А Лондон внешне показался мне уютным, человечным, по-своему интригующим городом; с множеством парков и вечной загадкой – что же там будет за углом? В первый же вечер Джеймс меня пригласил в отель «Савой» по случаю дня рождения, и разница с мартовской Москвой показалась колоссальной – другая планета. Так, будучи еще недавно студенткой МАРХи, я оказалась в центре творческо-декадентской аристократической и элитарно-андеграундной жизни, совсем не похожей на московскую, с другим уровнем комфорта. Некоторые тогдашние фрагменты впечатлений походили на ожившие страницы романов Ирвина Во или журнала The Face. После таких впечатлений мне просто не захотелось ехать в Нью-Йорк, там я оказалась позднее, делая украшения для бренда Saks Fifth Avenue. А здесь выставка моя оказалась успешной и практически вся была распродана. Особенно быстро расходились ювелирные изделия из советских значков и сувениров с изображением храмов, и Кремля. Все это было достаточно забавным занятием и приносило быстрые деньги, поэтому я стала развивать эту тему, делая ювелирку для лондонских бутиков, рок-музыкантов, телеведущих, аристократических особ и топ-моделей. Таких как Иман, тогдашней жены Дэвида Боуи, она была в восторге от этого мерчендайза.

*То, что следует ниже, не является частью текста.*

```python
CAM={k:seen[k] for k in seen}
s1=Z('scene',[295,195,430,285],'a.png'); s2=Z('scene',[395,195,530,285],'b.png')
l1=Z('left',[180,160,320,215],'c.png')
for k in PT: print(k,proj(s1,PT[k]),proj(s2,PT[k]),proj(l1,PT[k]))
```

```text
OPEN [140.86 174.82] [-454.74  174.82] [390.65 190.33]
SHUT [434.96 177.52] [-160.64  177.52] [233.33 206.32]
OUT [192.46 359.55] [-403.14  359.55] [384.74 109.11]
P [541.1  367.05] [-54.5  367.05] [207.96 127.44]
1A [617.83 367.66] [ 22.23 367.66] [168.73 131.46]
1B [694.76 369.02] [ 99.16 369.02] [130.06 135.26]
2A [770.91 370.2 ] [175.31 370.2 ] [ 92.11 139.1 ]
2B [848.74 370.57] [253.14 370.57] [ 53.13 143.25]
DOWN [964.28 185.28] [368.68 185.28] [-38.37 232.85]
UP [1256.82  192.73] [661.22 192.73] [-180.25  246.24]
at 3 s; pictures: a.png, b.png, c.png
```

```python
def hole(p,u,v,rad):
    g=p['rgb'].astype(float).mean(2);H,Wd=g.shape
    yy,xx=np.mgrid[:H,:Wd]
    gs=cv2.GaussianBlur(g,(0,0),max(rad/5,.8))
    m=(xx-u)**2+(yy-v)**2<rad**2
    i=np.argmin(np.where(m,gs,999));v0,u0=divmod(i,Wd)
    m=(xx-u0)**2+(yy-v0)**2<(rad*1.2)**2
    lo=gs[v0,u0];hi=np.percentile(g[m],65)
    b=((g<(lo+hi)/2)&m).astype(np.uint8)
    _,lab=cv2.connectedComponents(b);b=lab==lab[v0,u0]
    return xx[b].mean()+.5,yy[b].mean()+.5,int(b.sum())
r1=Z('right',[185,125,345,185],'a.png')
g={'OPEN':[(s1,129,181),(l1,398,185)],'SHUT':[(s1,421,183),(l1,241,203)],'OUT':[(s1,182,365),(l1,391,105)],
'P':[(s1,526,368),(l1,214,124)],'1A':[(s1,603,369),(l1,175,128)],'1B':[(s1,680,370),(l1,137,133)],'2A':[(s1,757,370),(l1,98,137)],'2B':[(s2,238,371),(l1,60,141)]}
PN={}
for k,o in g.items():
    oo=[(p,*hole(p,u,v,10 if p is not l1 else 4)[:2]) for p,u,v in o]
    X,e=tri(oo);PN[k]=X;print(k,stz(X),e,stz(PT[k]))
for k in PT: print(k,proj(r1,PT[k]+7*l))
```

Стиль исполнения дизайнов постепенно расширялся в разные эклектические направления: русско-византийский, классический с древнегреческими мифологическими мотивами, венецианское стекло, изображения Будды. География распространений этих ювелирных изделий тоже расширялась: Англия, США, Италия, Япония, Гонконг…
Потом, тогда же, мы подружились с Карлом де Марио, ставшего в середине девяностых менеджером Вивьен Вествуд, и, по большому счету, вернувший ее в индустрию моды…
М.Б. Насколько я помню, она в 1993-м году завела свой клан и тартан, сделав коллекцию «Англомания», а в 1994-м получила приз в Британском Институте Современного искусства за вклад в современную, полагаю, британскую, культуру.